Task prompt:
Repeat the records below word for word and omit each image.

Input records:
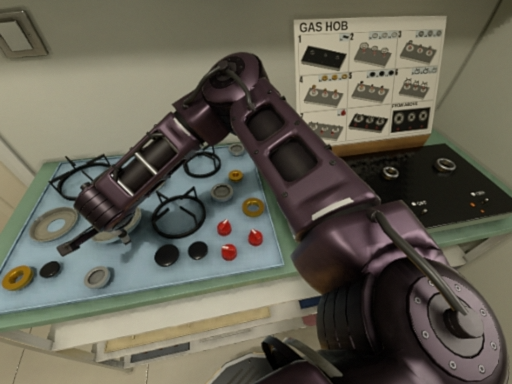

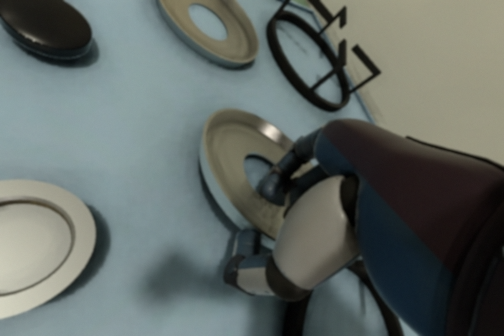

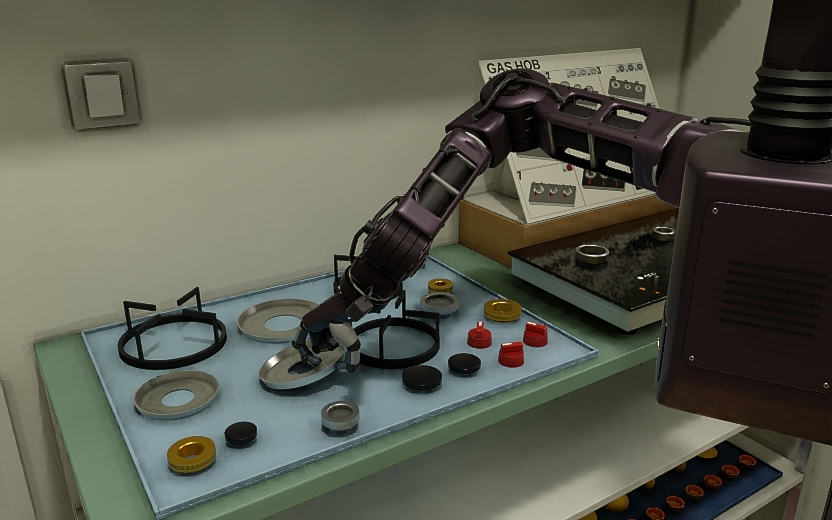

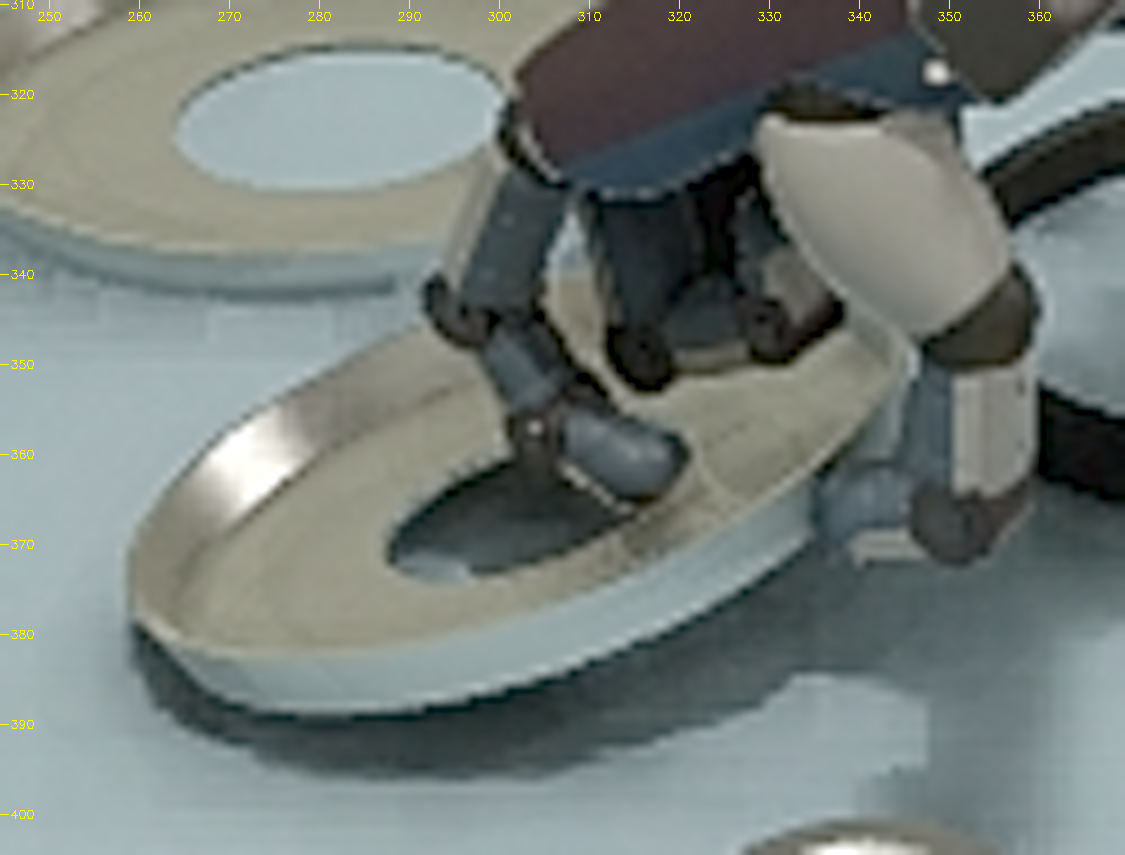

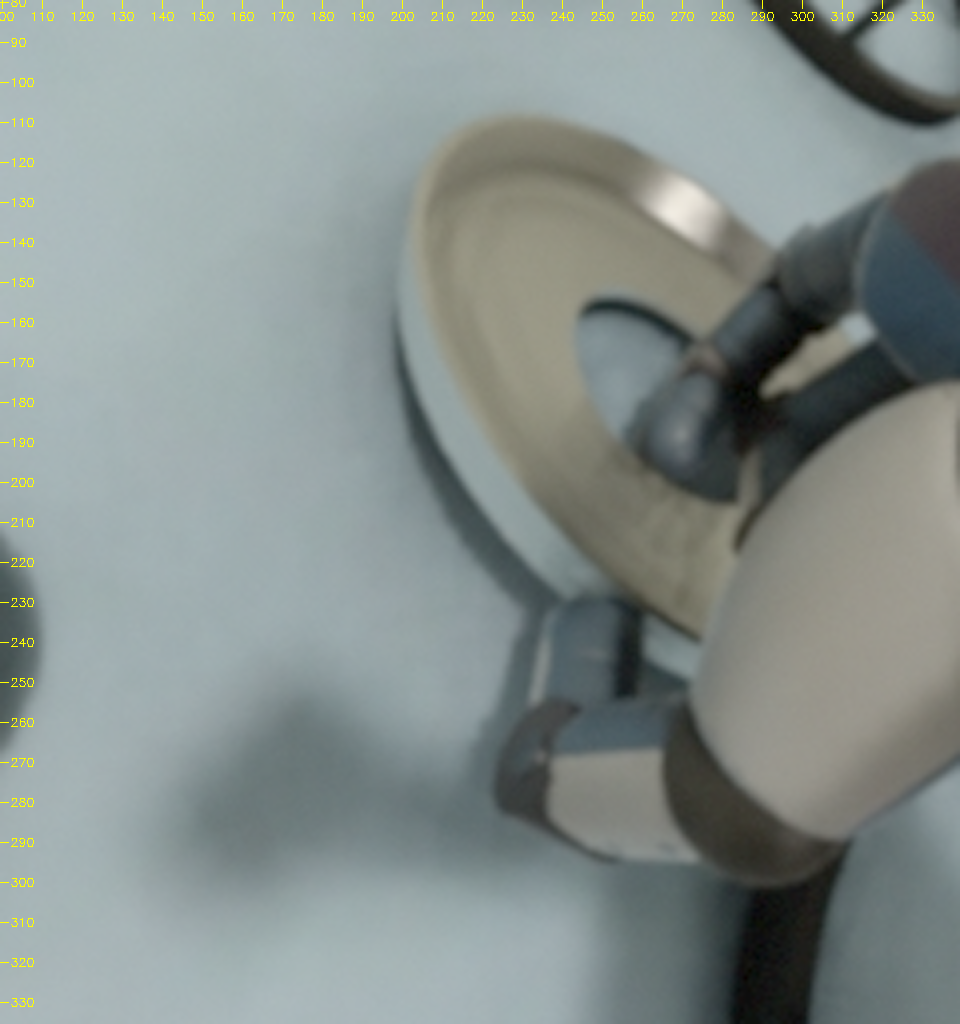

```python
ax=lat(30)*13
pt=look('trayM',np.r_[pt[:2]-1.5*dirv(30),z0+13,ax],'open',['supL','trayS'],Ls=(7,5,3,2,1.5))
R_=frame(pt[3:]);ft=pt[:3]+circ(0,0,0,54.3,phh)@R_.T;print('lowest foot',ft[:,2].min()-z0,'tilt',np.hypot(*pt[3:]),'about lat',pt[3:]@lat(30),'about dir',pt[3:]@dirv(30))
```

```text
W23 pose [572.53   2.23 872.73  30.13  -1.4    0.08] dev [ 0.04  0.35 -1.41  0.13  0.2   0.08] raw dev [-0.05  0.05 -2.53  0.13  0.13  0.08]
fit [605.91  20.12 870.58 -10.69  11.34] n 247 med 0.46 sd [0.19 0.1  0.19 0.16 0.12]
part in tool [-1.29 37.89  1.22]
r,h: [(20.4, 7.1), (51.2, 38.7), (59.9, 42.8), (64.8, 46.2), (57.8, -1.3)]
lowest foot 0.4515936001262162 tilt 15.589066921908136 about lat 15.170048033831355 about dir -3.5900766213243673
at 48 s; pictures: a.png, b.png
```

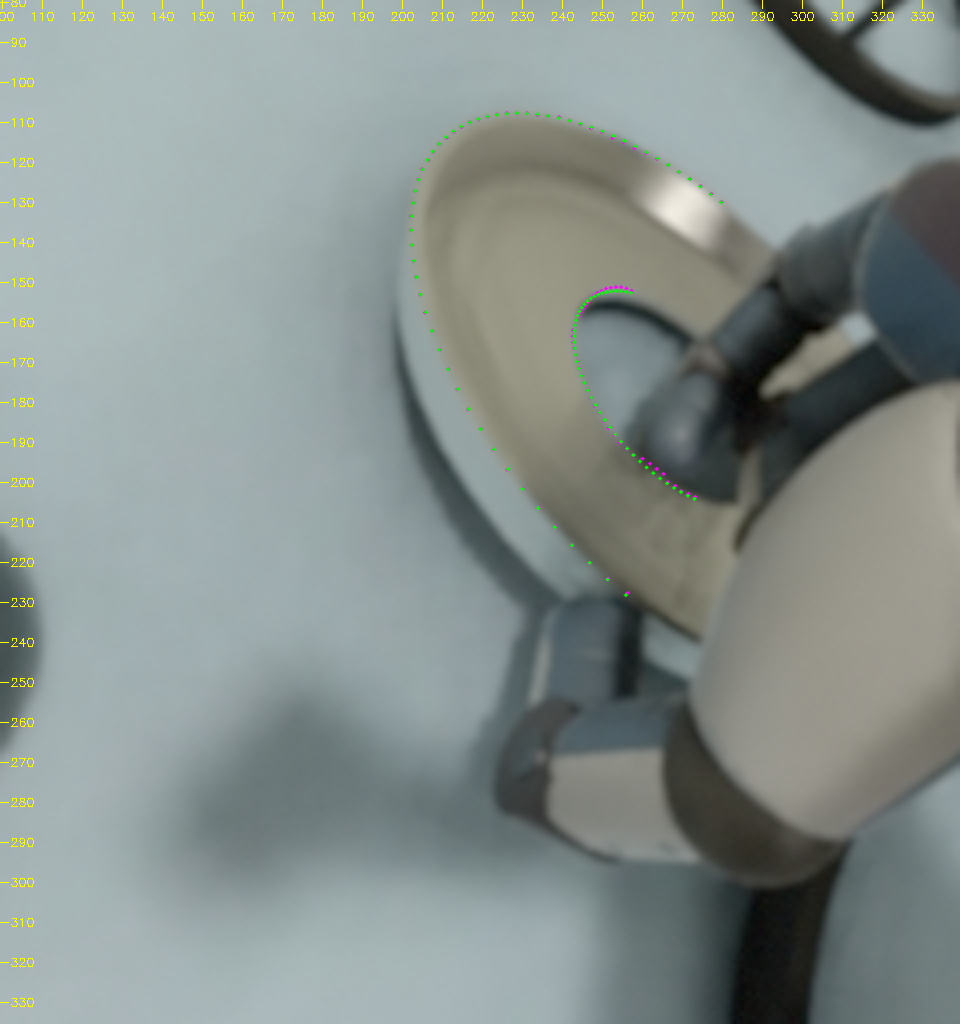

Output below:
```python
ax=lat(30)*13
pt=look('trayM',np.r_[pt[:2]-1.5*dirv(30),z0+13,ax],'open',['supL','trayS'],Ls=(7,5,3,2,1.5))
R_=frame(pt[3:]);ft=pt[:3]+circ(0,0,0,54.3,phh)@R_.T;print('lowest foot',ft[:,2].min()-z0,'tilt',np.hypot(*pt[3:]),'about lat',pt[3:]@lat(30),'about dir',pt[3:]@dirv(30))
```

```text
W23 pose [572.53   2.23 872.73  30.13  -1.4    0.08] dev [ 0.04  0.35 -1.41  0.13  0.2   0.08] raw dev [-0.05  0.05 -2.53  0.13  0.13  0.08]
fit [605.91  20.12 870.58 -10.69  11.34] n 247 med 0.46 sd [0.19 0.1  0.19 0.16 0.12]
part in tool [-1.29 37.89  1.22]
r,h: [(20.4, 7.1), (51.2, 38.7), (59.9, 42.8), (64.8, 46.2), (57.8, -1.3)]
lowest foot 0.4515936001262162 tilt 15.589066921908136 about lat 15.170048033831355 about dir -3.5900766213243673
at 48 s; pictures: a.png, b.png
```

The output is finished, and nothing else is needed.